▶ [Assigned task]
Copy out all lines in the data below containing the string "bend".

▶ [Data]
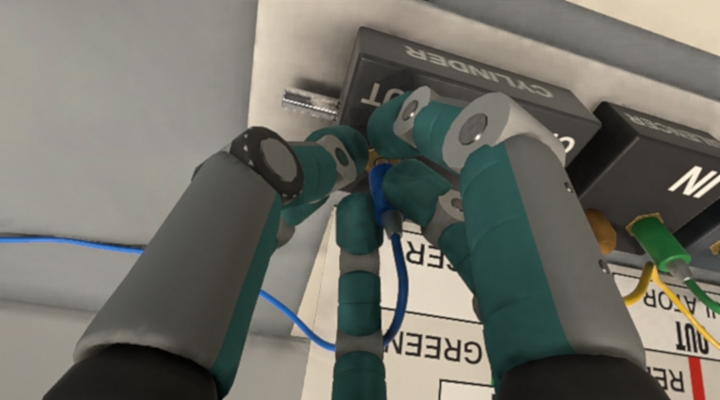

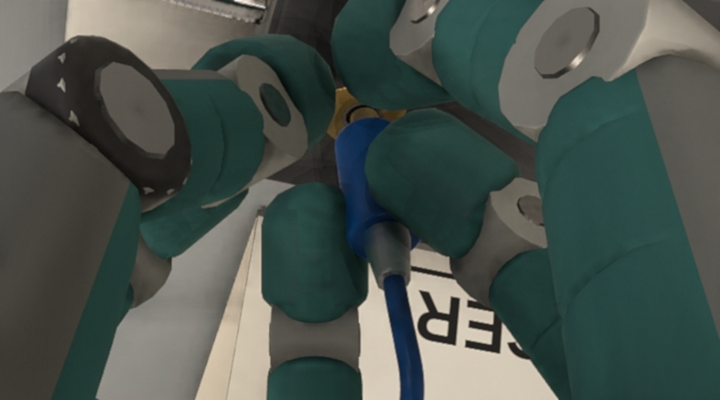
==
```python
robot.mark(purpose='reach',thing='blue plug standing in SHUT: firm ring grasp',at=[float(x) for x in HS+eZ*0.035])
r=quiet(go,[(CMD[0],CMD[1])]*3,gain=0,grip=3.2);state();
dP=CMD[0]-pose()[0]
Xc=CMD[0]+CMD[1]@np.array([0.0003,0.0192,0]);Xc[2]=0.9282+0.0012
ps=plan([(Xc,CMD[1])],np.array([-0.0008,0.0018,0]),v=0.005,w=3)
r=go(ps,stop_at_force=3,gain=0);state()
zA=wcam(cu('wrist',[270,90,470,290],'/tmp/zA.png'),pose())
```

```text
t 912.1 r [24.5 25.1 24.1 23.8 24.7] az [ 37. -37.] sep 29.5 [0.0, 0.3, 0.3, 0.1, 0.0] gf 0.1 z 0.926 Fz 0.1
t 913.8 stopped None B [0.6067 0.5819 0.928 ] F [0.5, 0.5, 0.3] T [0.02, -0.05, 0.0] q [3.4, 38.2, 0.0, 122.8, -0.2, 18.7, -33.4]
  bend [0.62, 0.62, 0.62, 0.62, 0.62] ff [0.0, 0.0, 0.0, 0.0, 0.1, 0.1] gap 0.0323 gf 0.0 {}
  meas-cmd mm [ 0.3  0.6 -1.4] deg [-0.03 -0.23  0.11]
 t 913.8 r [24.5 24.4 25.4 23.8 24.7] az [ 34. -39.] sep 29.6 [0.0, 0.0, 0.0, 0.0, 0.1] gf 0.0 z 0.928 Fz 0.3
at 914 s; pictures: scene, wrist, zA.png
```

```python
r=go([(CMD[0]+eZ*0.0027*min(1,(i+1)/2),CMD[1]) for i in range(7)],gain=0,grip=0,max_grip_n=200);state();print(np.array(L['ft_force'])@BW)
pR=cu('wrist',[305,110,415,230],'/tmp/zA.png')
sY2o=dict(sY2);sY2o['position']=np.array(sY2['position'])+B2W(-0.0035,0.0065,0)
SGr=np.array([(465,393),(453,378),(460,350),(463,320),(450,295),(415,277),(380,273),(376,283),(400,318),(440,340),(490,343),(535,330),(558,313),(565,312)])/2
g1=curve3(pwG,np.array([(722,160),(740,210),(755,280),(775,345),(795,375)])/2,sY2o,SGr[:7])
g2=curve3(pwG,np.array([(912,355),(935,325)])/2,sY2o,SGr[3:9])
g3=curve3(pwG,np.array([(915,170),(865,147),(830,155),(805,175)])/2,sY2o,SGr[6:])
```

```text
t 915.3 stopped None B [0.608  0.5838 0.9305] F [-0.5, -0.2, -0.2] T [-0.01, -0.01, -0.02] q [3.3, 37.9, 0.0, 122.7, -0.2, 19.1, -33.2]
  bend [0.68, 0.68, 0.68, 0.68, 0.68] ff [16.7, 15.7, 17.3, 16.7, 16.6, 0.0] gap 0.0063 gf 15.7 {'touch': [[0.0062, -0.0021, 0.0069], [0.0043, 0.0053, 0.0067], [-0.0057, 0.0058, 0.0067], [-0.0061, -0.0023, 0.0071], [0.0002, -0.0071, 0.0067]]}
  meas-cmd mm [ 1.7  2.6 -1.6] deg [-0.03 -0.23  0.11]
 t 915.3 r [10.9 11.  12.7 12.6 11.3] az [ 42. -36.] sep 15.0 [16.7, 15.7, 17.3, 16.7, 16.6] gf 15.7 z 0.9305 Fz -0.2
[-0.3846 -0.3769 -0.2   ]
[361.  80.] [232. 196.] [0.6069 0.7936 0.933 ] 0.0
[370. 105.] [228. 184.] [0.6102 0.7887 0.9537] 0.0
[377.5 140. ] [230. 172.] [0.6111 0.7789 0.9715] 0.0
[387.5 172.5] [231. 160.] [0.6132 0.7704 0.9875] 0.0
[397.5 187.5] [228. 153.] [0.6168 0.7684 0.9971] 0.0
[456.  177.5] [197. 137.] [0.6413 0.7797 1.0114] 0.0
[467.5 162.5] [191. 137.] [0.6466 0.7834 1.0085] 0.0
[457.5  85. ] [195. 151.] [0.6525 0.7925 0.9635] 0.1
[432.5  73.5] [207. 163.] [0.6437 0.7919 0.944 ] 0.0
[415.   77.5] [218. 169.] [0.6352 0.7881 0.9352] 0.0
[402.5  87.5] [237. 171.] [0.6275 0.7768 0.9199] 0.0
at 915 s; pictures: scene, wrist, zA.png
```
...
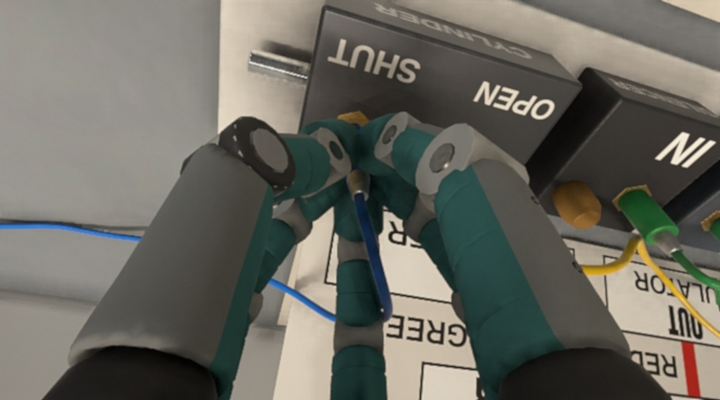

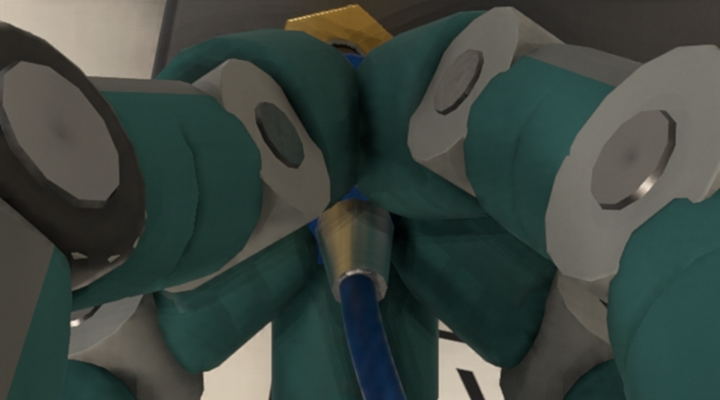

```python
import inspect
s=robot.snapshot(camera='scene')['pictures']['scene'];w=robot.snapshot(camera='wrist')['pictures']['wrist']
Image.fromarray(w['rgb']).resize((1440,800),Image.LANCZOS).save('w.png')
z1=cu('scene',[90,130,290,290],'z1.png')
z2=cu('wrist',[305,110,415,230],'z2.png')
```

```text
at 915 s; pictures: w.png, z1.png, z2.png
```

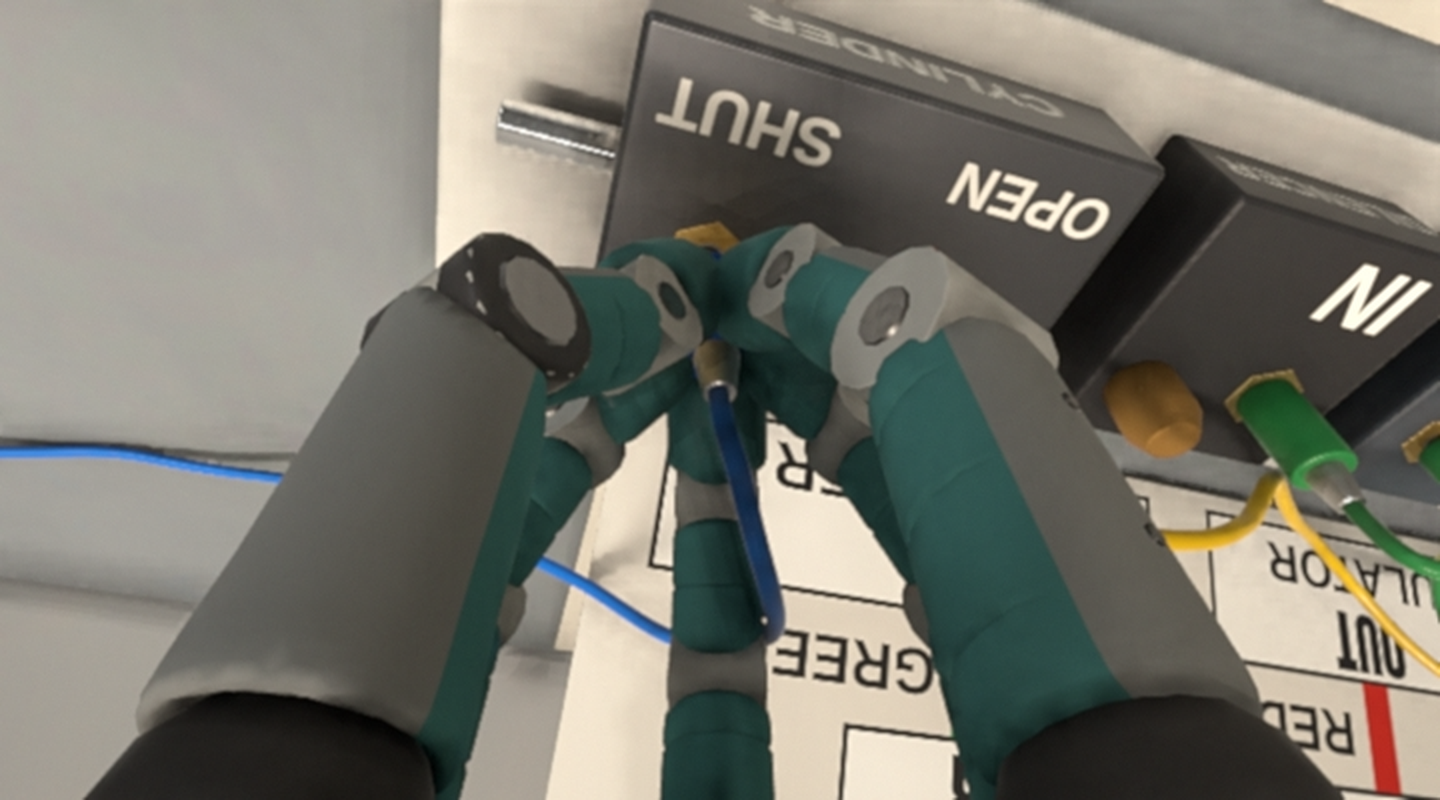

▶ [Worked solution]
  bend [0.62, 0.62, 0.62, 0.62, 0.62] ff [0.0, 0.0, 0.0, 0.0, 0.1, 0.1] gap 0.0323 gf 0.0 {}
  bend [0.68, 0.68, 0.68, 0.68, 0.68] ff [16.7, 15.7, 17.3, 16.7, 16.6, 0.0] gap 0.0063 gf 15.7 {'touch': [[0.0062, -0.0021, 0.0069], [0.0043, 0.0053, 0.0067], [-0.0057, 0.0058, 0.0067], [-0.0061, -0.0023, 0.0071], [0.0002, -0.0071, 0.0067]]}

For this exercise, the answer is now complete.